Он подошел настолько близко, что Владимиру ударил в нос едкий запах сапожного крема, которым Гусев натирал свои мотоциклетные ботинки. Владимир открыл рот — зачем, собственно? Пушкина процитировать? Укусить Гусева за ногу? Тогда, во флоридском отеле с Джорди, он как-то выкрутился… Он…
— Опа, ребята! — крикнул Гусев своим людям. — Прикиньте, какой будет заголовок в завтрашнем «Столованском экспрессе»? «Два американца покончили с собой из-за повышения цен на пиво». Как вам, братки? И разве я сегодня не остроумен?
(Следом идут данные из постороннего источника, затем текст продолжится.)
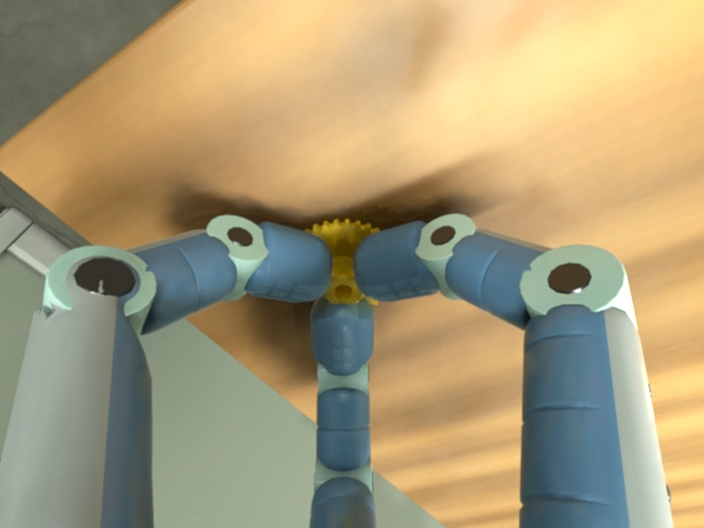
Между Гусевым и его увешанными оружием соратниками началась дискуссия: не сбросить ли иностранцев с Ноги. Внезапно Владимир ощутил странную усталость. Его влажные веки смыкались…
Спустя несколько секунд он перестал понимать, о чем говорят соратники Гусева; их речь казалась скорее заполошным гусиным клекотом, а не уголовной скороговоркой. И вдруг…
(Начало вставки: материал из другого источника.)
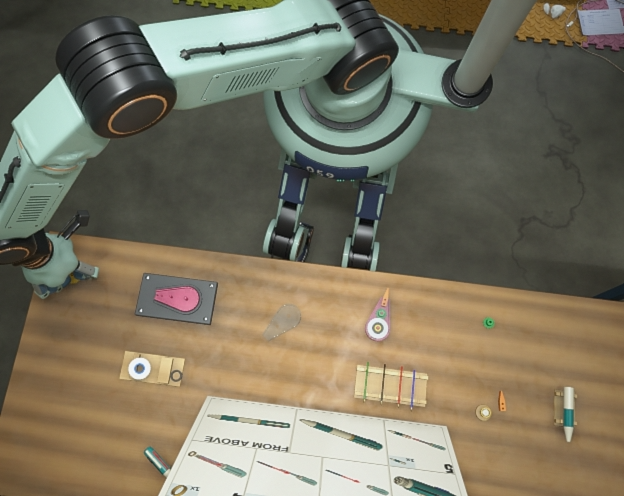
Вдруг непонятно откуда послышался шум. Благостный звук голливудских сказок. Визг шин спасительного автомобиля, что выворачивает из-за угла и втискивается в узкое пространство между Гусевым и его командой.
Из «бимера» вылез Ян, в грубошерстной теплой пижаме он походил на выпущенного на поруки пациента дурдома.
— У меня приказ, — крикнул он сначала Гусеву, а потом и бывшему спецназу МВД. — Приказ от самого Сурка. Мне, и только мне велено доставить Гиршкина домой!
Гусев невозмутимо достал пистолет.
— Отойдите, господин Гусев, — сказал Ян. — Как я уже сказал, у меня приказ…
Гусев схватил молодого столованца за плечи, развернул его на сто восемьдесят градусов, одной рукой вцепился в пижамный воротник, а другой воткнул дуло пистолета между складок на шее Яна.
— Какой приказ?
В этот момент время для Владимира остановилось бы, если б не болтанка в желудке. Каждая пертурбация отсчитывала единицу той временной протяженности, которую ему оставалось прожить, пока Гусев не выпустит Яна из лап. Наконец водитель, парень далеко не мелкий, но выглядевший таковым на фоне раздувшейся физиономии Гусева, медленно полез рукой внутрь пижамных штанов и достал из спрятанного под ними футляра (его пальцы лишь слегка подрагивали) мобильный телефон.